Em outro trecho de sua palestra, ao fim da seção “Miniaturizando o computador”, Feynman se pergunta: “Não há nada que eu possa ver nas leis físicas que diga que os elementos dos computadores não possam ser feitos extremamente menores do que são atualmente”. No começo da seção seguinte Feynman afirma que essa miniaturização poderia ser um processo em que “você simplesmente evapora até que você tenha um bloco que contenha os elementos - bobinas e condensadores, transistores, etc. - com dimensões extraordinariamente minúsculas”. Em fevereiro daquele ano de 1959, Jack Kilby (1923-2005) depositou a patente de número US 3.138.743 [6][6] https://www.google.com/patents/US3138743
https://www.google.com/patents/US3138743...
, intitulada “circuitos eletrônicos miniaturizados”, nascia assim o circuito integrado. No texto da patente podemos ler

“é, portanto, o objetivo principal dessa invenção prover um novo circuito eletrônico miniaturizado fabricado de um bloco de material semicondutor [...] no qual todos os componentes do circuito eletrônico estão completamente integrados no bloco do material”.

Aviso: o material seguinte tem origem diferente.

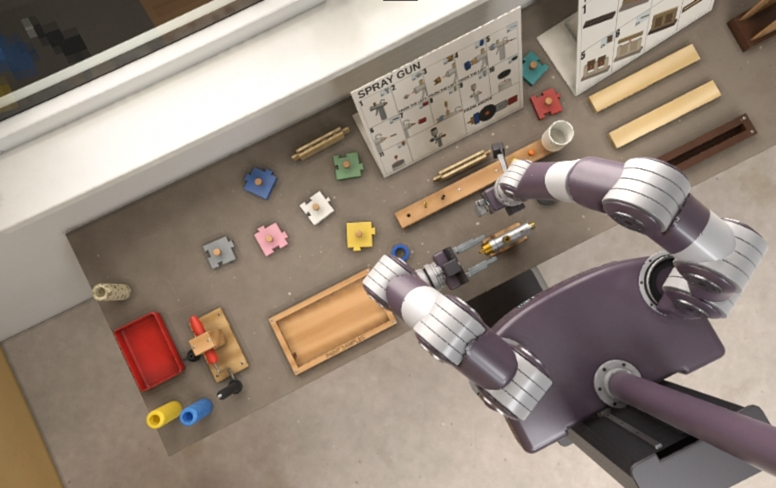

Evaporar é um dos processos mencionados seis vezes no texto da patente. Não foi possível verificar se Feynman conhecia essa ideia para inspirar parte da sua palestra, porém, Kilby, que recebeu metade do Nobel de Física de Física de 2000 pela invenção do circuito integrado, relata que Robert Noyce, coinventor do circuito integrado (a patente de Noyce foi depositada poucos meses depois da de Kilby), discutia publicamente a ideia [7][7] Kilby, J. St. C. (2001), Turning Potential into Realities: The Invention of the Integrated Circuit (Nobel Lecture). ChemPhysChem, 2: 482--489. De qualquer modo era mais uma ideia que estava no ar.

Mais perto do final da palestra está a seção “rearranjando átomos” em que se lê “Mas não tenho medo de considerar a questão final em relação a se, em última análise - no futuro longínquo -, poderemos arranjar os átomos da maneira que queremos; os próprios átomos, no último nível de miniaturização!”. Isso não é na verdade o que hoje chamamos de miniaturização no mesmo sentido do circuito integrado, que é um processo “top-down”. Arranjar os átomos, hoje possível, por exemplo, com um microscópio de força atômica, é conhecido como um processo “bottom-up”. Feynman não dá pistas de como isso poderia ser feito, como na “miniaturização e evaporação”, mas discorre sobre as possibilidades e consequências e novas semelhanças com as ideias de von Hippel aparecem. Feynman fala de materiais encontrados na natureza e ressalva que

“temos sempre de aceitar alguns arranjos atômicos que a natureza nos dá. Não temos nada como, digamos, um arranjo do tipo "tabuleiro de damas", com os átomos de impureza dispostos exatamente 1.000 angstroms uns dos outros, ou em algum outro padrão específico.”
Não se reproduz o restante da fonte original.